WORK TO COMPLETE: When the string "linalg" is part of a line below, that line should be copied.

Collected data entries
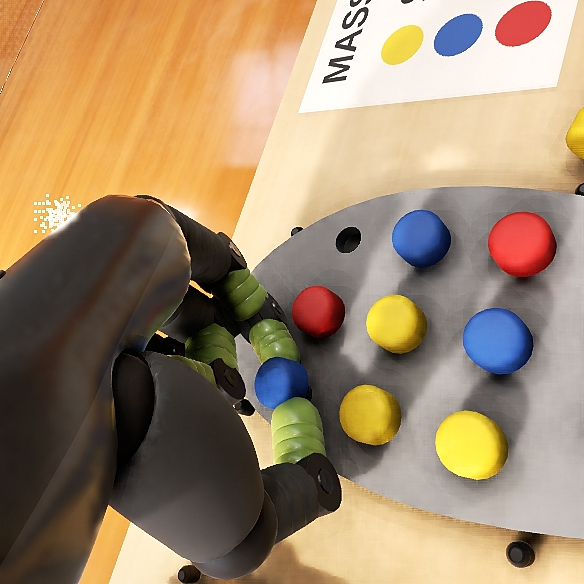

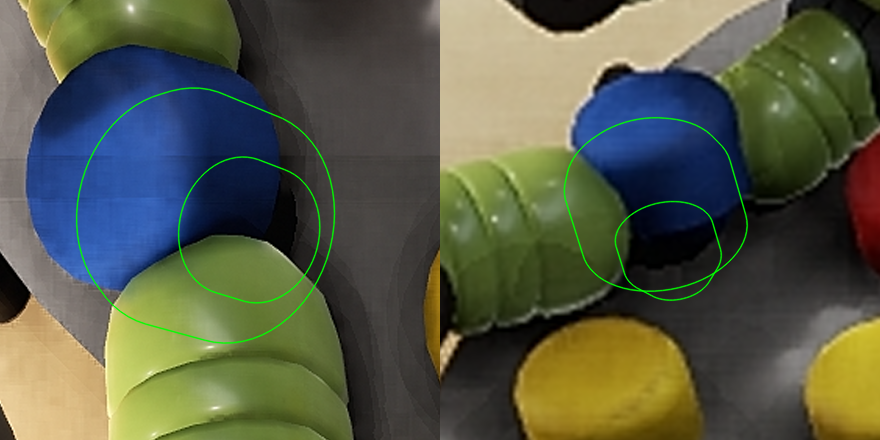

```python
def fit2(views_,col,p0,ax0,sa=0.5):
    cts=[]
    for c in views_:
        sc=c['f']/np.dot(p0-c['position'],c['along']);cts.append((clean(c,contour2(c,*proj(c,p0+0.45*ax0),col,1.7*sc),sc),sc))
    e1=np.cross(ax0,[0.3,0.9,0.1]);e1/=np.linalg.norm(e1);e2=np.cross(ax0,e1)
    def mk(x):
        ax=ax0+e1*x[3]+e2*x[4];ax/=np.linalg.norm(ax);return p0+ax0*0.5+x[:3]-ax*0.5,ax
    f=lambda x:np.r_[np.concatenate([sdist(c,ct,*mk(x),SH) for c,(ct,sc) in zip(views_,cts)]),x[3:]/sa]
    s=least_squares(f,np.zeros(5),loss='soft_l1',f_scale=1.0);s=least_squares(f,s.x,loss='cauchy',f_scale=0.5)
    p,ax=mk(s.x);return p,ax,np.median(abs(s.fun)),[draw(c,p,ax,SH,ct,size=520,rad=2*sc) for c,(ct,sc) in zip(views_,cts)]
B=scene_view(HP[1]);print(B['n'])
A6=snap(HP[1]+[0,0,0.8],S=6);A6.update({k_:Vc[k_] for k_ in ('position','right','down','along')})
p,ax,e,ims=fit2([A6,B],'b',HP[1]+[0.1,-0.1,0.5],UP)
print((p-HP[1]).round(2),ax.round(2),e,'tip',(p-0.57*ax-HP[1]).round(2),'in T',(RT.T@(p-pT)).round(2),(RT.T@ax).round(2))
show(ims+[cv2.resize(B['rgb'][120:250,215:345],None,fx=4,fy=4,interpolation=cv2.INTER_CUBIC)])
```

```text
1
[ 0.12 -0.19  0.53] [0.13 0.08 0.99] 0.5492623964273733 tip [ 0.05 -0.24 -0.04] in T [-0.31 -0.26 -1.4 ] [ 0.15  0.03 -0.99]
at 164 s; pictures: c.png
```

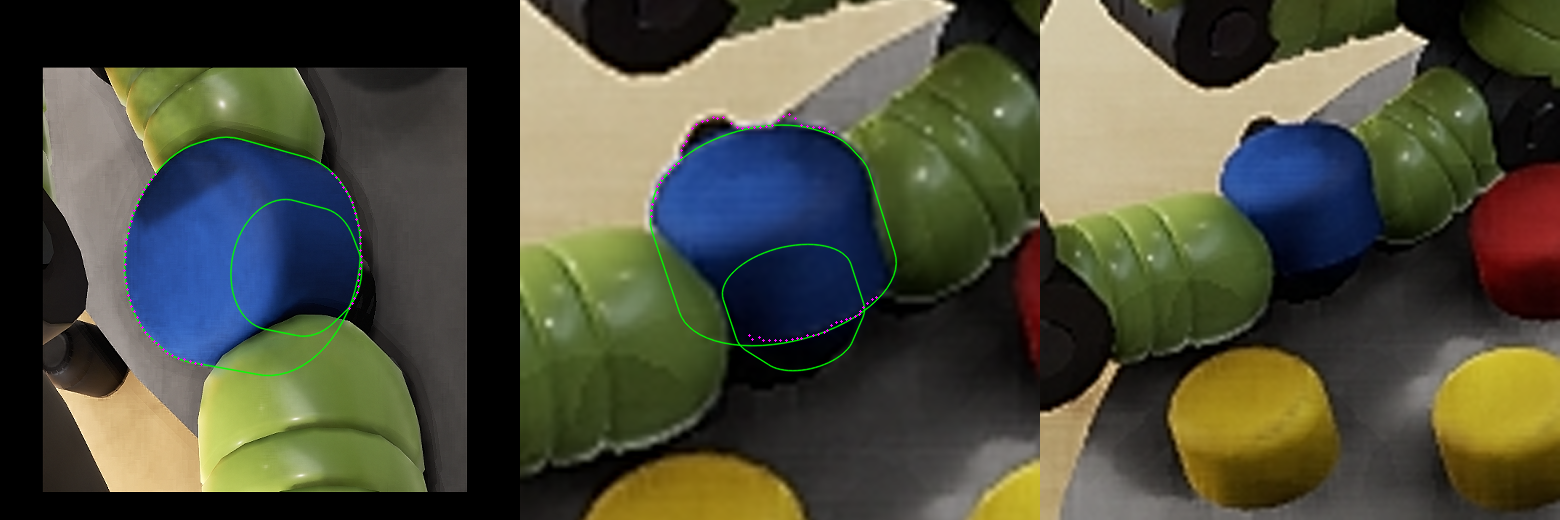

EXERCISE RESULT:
    e1=np.cross(ax0,[0.3,0.9,0.1]);e1/=np.linalg.norm(e1);e2=np.cross(ax0,e1)
        ax=ax0+e1*x[3]+e2*x[4];ax/=np.linalg.norm(ax);return p0+ax0*0.5+x[:3]-ax*0.5,ax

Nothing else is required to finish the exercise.